You see there is a hole that needs filling, a hole in my soul. It is empty and I am not sure why but believe me I have tried to figure out why. Therapists, hypnosis, acupuncture, psychics, reiki, energy healers, shaman, self-help workshops, self-help groups, religion, yoga, meditation, life coaches...you name it, I have tried it all to help me figure out WHY. But as a very wise women once told me, figuring out WHY is the booby prize in life. It makes no difference.

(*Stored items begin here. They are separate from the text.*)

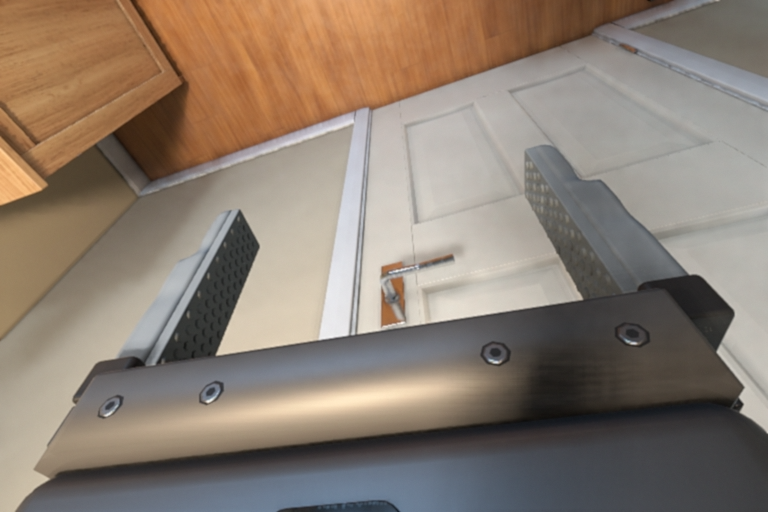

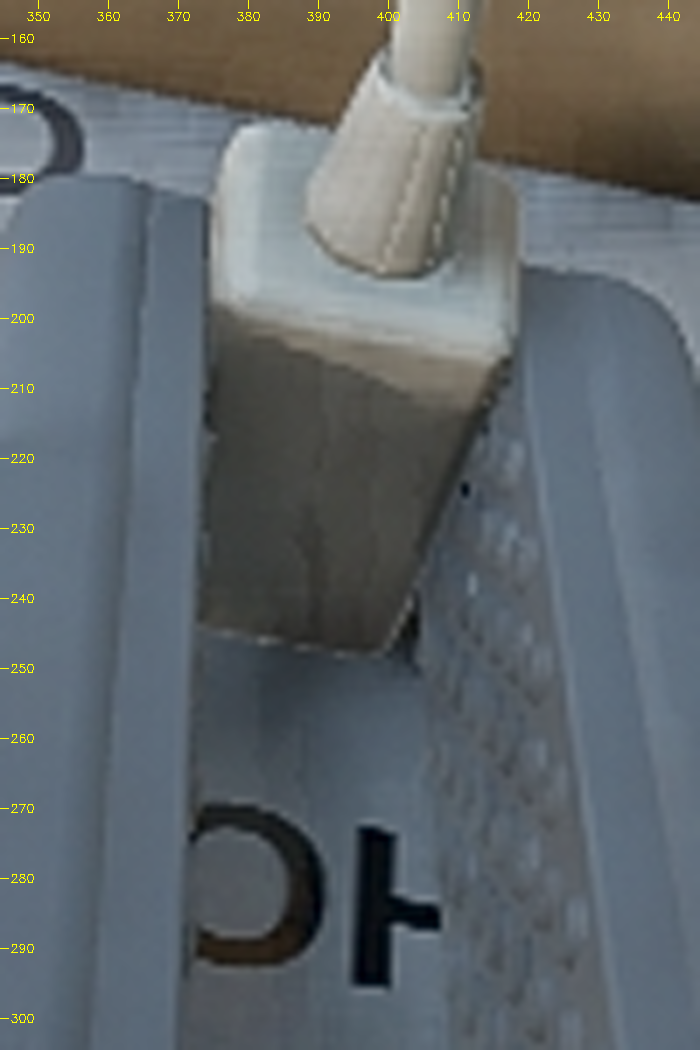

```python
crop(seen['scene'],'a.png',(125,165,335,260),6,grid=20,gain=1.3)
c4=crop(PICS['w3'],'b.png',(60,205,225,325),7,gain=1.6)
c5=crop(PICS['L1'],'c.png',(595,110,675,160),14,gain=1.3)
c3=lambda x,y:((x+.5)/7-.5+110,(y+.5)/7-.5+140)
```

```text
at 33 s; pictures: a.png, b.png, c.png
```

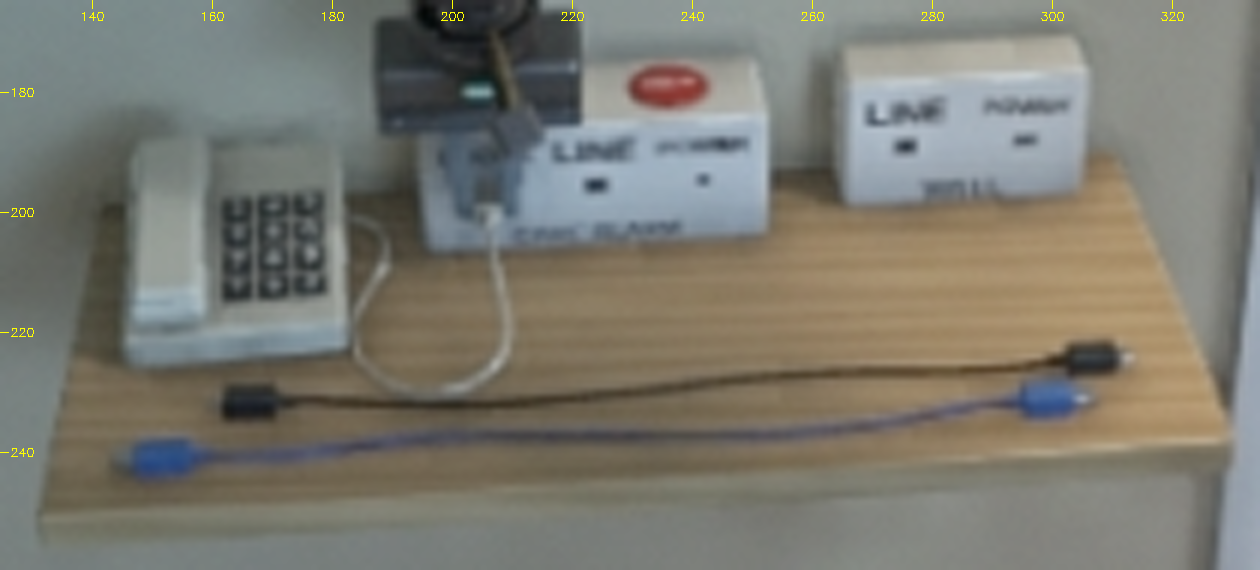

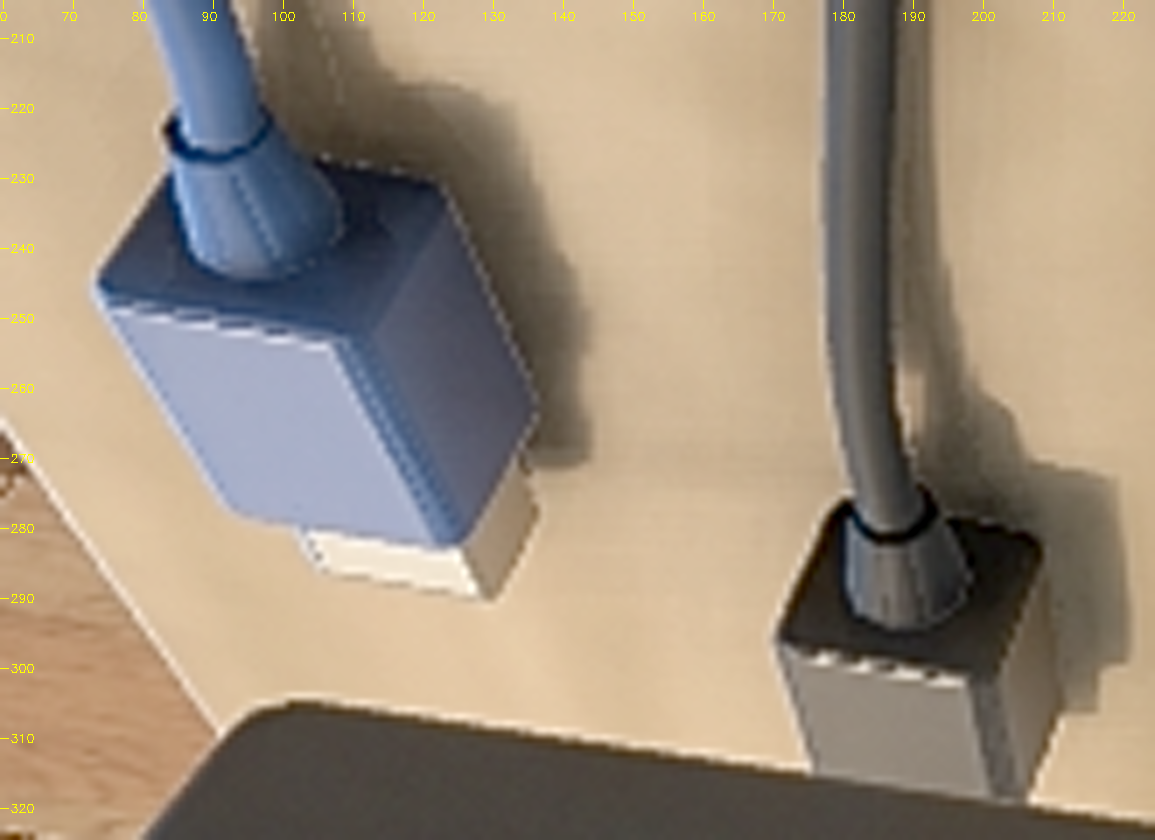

I actually know exactly why and if you have like twelve more hours I could tell you the whole sad fucking story that led me up to this very moment while I STILL stuff my face in a futile attempt to feel better, still chasing the high that I felt when I was 5 hiding in my closet eating a can of cake frosting...still trying to fill the this hole to no avail, none whatsoever. After a few years I figured out that figuring out why was just as empty as the food itself, which is just as empty as the lack of something inside me.
Oh don't get me wrong, there is the momentary glee as the chocolate hits my tongue and the temporary thrill of a Quarter Pounder with cheese, super sized fries with two apple pies (and, of course,  a diet coke ‘cause I don't want to drink all that sugar!? fucking insane person), but the thrill gets shorter and shorter and harder to find. Which makes me have to eat more and more to try to find something to fill me up. The more food I consume, the more I am consumed by food. Nothing is ever enough or hits the spot. It is endless and pointless and utterly devastating--to me, to my son, my husband, and my world around me. This is where I learned I am powerless and when I dive down the rabbit hole, my life becomes completely unmanageable...they call this hitting bottom:
I do not give two shits about anything except getting the food at this point.
I do not care if my family eats a single meal, or what they eat, or if they ever eat or what they do or ever do.
The dishes pile up.  The house is filthy.
I stop showering, brushing my teeth and changing my clothes for days at a time.
I sleep as much as possible.
I blow off everything and anything I possibly can just short of running my business into the ground (although I did actually do that once too.).
I blatantly hide from everyone, can't answer the phone, and can barely do anything.
I am irritable, angry and depressed.
I rage at anyone who gets in my way especially my husband. Oh and forget about sex, that's just not even an option or discussable.
Oh and then this is when my denial completely sets in.
I hate my self so much and get so sad, my body aches and I start to think I must have some kind of disease. I must have fibromyalgia, arthritis, lupus, cancer or clinical manic depression...I immediately go to every doctor who will listen. I have been tested for everything you can think of and I am perfectly healthy, not one thing wrong with me, I’m not even anemic. At which point the doctors offer me anti-depressants, which I happily take. I clearly am somewhat manic and the meds at least help me not go so low that I do something permanently stupid. However, no amount of drugs can ever fill this hole
...this is the slippery slope of denial and addiction.
...this is a bottom.
Maybe you have hit one once too?
So, once I hit bottom about, I don't know, 384+ times in my first 32 years of life, I started to think, maybe I need help, maybe there is something I don't see about all of this and got my ass to a meeting.
Day 1…again...wanna come for the ride?
I plan to kick this addiction’s ass...No Matter What.